Officials Dismayed by Vaccine Hesitance Among Health Workers
The race to vaccinate California’s frontline health care workers is underway. But vaccine hesitance among medical staff is one development that has surprised public health officials.
The Los Angeles Times reports:
At St. Elizabeth Community Hospital in Tehama County, fewer than half of the 700 hospital workers eligible for the vaccine were willing to take the shot when it was first offered. At Providence Holy Cross Medical Center in Mission Hills, one in five frontline nurses and doctors have declined the shot. Roughly 20% to 40% of L.A. County’s frontline workers who were offered the vaccine did the same, according to county public health officials.
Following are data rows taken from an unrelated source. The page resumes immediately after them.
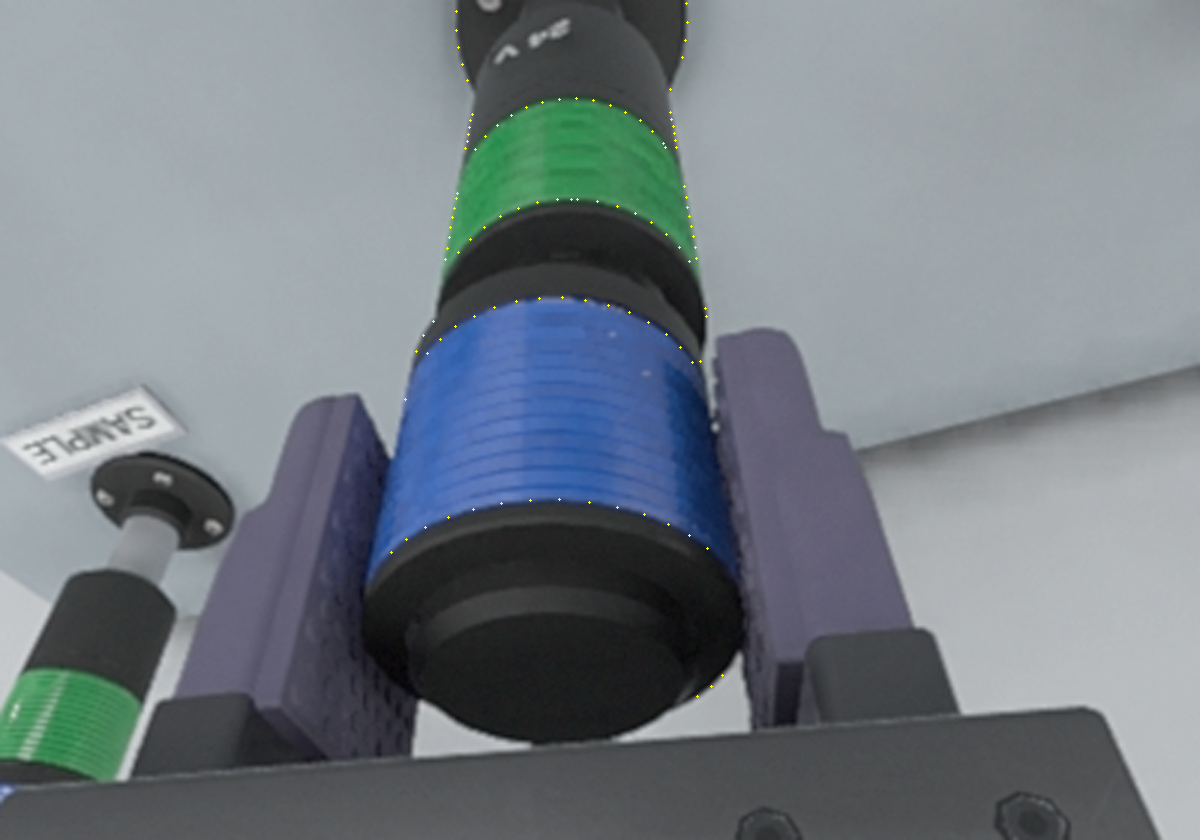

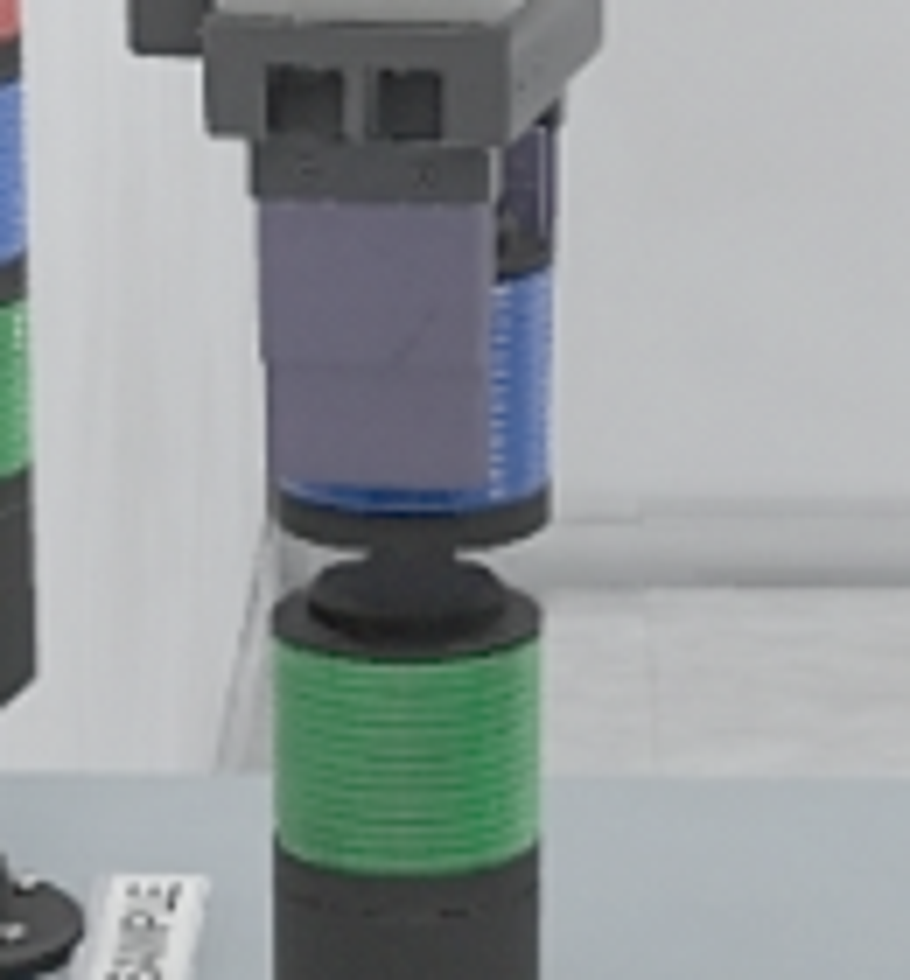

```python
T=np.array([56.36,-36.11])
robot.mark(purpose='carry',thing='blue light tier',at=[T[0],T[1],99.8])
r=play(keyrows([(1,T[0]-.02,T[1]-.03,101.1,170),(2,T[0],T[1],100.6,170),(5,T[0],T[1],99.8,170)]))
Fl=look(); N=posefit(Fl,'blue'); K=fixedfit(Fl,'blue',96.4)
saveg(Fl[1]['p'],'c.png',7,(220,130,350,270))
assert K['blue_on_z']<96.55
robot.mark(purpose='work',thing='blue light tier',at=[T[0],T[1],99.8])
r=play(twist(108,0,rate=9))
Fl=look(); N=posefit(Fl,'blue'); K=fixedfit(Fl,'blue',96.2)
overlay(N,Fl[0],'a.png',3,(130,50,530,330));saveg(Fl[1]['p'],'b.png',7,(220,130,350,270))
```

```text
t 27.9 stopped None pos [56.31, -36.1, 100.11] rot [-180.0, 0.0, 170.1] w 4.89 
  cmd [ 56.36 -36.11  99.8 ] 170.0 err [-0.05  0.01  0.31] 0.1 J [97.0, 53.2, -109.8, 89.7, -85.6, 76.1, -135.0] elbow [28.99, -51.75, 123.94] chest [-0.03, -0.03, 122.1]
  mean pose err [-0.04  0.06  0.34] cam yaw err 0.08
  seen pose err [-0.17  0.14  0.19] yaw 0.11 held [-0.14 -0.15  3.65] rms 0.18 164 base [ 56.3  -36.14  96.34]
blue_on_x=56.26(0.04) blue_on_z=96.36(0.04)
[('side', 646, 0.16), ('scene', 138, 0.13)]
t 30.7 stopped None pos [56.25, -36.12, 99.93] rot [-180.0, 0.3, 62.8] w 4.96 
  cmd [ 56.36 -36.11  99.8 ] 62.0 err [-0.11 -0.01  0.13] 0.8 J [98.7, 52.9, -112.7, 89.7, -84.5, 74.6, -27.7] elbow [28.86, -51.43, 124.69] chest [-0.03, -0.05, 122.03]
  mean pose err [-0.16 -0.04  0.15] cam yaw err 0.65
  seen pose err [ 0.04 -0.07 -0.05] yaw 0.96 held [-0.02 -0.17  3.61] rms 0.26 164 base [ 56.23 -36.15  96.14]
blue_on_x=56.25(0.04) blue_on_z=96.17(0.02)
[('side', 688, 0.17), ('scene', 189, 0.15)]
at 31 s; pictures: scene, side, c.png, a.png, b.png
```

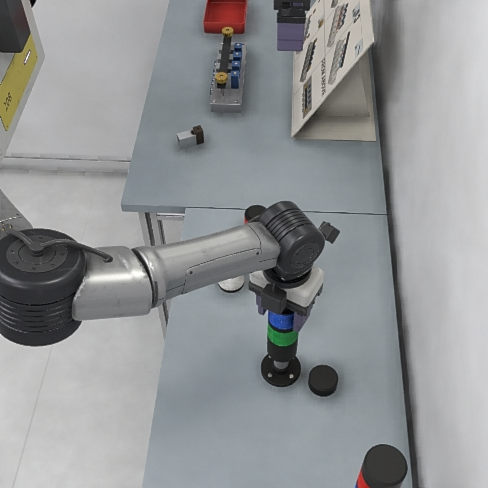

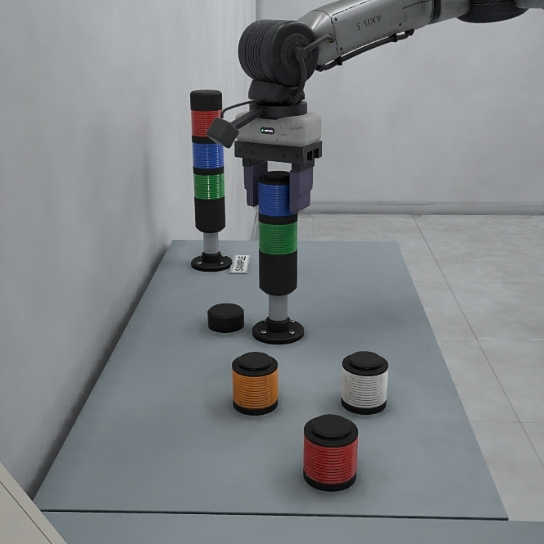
So many frontline workers in Riverside County have refused the vaccine — an estimated 50% — that hospital and public officials met to strategize how best to distribute the unused doses, Public Health Director Kim Saruwatari said.
It’s not just California. The Kaiser Family Foundation found that 29% of health care workers were “vaccine hesitant.” Among the general population, that figure is actually lower (27%). If that kind of reluctance continues, it could spell a public health disaster, experts say.
“It’s certainly disappointing,” Sal Rosselli, president of the National Union of Healthcare Workers, told the Times. “But it’s not shocking, given what the federal administration has done over the past 10 months. ... Trust science. It’s about science, and reality, and what’s right.”